Pagi harinya, Nara terlihat sangat bahagia karena Bapak dan Ibu berkunjung dan melepas rindu dengannya. Semalam sebelum tidur, dia menelepon Ibu dan meminta mereka datang ke kediaman Yoga.
Bahkan pagi-pagi sekali, Nara sangat bersemangat untuk memasak di dapur, menyiapkan banyak makanan yang biasanya dia makan di rumah orangtuanya. Selama tinggal bersama Yoga, Nara tidak pernah meminta apa pun atau menyebutkan kesukaan dan keinginannya.
Kepergian Yoga membuang ketakutannya sehingga dirinya berani melakukan apa yang dia inginkan. Tentu saja, itu pun dilakukannya karena semalam Yoga memberikan ijin dengan sendirinya tanpa Nara harus mengatakannya.
Sekarang mereka sudah berkumpul dan duduk bersama di ruang makan, menikmati sarapan pagi yang agak kesiangan.
Sesaat setelah menyelesaikan sarapan, tiba-tiba Beno muncul dari arah depan.

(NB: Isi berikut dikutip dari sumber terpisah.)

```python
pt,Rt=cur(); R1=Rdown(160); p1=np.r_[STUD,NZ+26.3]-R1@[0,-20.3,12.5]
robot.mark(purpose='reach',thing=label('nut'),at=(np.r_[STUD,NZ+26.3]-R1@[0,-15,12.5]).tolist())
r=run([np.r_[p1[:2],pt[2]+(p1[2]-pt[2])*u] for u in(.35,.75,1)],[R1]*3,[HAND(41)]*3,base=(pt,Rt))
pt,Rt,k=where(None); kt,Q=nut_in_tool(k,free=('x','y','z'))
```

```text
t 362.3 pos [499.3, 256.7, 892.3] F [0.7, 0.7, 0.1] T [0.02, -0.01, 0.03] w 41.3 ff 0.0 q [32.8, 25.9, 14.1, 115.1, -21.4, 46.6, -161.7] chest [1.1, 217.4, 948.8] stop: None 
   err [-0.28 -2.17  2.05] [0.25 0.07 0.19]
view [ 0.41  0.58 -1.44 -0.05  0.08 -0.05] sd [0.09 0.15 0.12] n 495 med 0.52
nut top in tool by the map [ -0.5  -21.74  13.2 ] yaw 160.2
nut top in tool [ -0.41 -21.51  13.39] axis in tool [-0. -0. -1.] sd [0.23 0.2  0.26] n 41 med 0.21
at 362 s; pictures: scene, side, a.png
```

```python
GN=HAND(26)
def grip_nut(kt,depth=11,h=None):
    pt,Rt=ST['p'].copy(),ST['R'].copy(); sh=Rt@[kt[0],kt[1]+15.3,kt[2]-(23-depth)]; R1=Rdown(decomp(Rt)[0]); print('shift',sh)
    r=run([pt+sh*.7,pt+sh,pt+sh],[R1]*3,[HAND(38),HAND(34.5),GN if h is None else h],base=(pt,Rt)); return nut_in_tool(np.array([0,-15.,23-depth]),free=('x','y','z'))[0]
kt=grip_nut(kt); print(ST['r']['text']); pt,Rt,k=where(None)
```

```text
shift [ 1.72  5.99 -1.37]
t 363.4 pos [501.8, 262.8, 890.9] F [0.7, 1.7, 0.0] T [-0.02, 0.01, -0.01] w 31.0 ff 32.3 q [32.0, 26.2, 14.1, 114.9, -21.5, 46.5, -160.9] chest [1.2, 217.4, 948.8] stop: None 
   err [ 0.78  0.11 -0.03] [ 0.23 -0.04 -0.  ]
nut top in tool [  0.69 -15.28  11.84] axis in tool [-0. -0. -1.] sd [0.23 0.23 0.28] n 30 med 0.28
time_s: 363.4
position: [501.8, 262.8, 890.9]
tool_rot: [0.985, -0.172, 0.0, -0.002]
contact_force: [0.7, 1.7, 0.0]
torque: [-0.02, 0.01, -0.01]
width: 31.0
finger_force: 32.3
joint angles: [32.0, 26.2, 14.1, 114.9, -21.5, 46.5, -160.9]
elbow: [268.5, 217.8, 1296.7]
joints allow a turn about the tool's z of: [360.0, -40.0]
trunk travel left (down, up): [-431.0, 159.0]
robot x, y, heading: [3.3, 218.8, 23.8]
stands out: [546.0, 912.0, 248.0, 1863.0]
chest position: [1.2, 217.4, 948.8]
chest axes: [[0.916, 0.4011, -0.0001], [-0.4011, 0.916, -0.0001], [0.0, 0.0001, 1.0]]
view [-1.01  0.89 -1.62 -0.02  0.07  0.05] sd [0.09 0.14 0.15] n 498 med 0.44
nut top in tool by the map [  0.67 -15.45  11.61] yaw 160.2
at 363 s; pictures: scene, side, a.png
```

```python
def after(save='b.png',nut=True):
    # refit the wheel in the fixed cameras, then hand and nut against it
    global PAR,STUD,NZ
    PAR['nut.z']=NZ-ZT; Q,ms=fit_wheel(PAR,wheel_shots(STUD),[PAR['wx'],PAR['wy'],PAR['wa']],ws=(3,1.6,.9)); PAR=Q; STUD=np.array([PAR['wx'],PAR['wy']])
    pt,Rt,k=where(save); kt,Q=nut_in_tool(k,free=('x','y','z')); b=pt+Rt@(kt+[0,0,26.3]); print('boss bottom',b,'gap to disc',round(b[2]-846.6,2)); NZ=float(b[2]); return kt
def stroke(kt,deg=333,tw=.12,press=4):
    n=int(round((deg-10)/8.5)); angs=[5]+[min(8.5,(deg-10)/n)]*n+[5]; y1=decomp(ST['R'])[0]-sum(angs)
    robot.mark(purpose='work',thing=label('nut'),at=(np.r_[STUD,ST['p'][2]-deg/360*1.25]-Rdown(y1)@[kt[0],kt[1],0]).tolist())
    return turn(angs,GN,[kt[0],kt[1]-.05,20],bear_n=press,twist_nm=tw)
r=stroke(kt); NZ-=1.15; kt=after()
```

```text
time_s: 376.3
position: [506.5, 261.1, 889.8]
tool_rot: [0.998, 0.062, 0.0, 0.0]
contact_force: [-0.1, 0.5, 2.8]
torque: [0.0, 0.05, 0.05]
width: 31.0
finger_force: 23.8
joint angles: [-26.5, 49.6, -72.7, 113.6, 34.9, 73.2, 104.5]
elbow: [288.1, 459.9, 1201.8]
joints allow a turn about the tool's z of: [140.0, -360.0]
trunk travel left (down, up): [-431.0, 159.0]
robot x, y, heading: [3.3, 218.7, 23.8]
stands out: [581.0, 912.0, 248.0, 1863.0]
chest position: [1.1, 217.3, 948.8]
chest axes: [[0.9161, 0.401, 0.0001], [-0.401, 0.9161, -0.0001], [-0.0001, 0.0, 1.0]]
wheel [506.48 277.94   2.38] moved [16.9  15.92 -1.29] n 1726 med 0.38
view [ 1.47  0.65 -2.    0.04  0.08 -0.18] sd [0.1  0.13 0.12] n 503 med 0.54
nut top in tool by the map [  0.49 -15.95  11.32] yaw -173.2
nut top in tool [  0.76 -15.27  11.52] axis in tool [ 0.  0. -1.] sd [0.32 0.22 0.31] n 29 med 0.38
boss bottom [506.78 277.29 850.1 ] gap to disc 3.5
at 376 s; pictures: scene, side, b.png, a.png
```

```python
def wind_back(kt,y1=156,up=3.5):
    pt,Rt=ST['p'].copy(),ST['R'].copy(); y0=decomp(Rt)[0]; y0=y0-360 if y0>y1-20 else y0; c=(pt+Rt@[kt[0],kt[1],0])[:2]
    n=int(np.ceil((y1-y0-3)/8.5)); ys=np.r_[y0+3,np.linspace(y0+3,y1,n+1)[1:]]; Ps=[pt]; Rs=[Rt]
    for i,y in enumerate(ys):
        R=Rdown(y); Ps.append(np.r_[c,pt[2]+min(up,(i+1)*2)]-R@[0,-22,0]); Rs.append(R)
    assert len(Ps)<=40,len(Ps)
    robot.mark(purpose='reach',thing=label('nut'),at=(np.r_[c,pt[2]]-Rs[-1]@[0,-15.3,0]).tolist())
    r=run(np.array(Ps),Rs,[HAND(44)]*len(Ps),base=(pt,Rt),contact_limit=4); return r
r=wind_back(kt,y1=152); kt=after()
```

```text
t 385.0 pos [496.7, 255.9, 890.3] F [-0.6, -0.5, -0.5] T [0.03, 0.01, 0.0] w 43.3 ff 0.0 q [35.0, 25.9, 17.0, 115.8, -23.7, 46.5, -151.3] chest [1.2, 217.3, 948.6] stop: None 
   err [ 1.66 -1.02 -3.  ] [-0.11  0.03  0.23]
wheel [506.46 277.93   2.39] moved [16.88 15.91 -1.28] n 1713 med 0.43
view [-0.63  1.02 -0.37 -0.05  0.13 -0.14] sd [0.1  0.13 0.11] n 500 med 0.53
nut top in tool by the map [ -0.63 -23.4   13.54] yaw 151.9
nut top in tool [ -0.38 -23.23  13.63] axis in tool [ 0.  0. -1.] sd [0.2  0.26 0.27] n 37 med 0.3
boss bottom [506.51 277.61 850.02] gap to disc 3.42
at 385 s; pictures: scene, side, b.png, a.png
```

"Selamat pagi, Bu Nara. Juga Bapak dan Ibu." Beno menyapa dengan sopan.
Seketika Nara terkejut, mengira Yoga juga kembali bersama asisten pribadinya.
"Mas Beno, kok sudah kembali? Apa urusannya sudah selesai?" Mata Nara mulai berpindah, mencari-cari keberadaan seseorang yang membuat hatinya mendadak was-was.
"Semalam saya hanya mengantarkan Pak Yoga ke bandara, Bu. Saya ditugaskan untuk menggantikan Bapak di kantor selama Pak Yoga pergi."
Nara mengeryitkan dahinya. Setahu dia, selama ini selain Yoga, Alan yang bertanggung jawab atas semua urusan kantor mereka. Sedangkan Beno, justru yang selalu mendampingi atasannya ke mana pun pergi.
"Bukankah urusan kantor sudah ada yang bertanggung jawab sendiri?"
Nara enggan menyebutkan nama yang dimaksudnya. Namun sepertinya Beno sudah mengetahuinya.
"Emm ..., Pak Alan sudah tidak bekerja di perusahaan Pak Yoga lagi, Bu. Beliau sudah mengundurkan diri."
Nara hampir saja tersedak jika tidak hati-hati saat meneguk minumannya. Dia sangat terkejut mendengarnya.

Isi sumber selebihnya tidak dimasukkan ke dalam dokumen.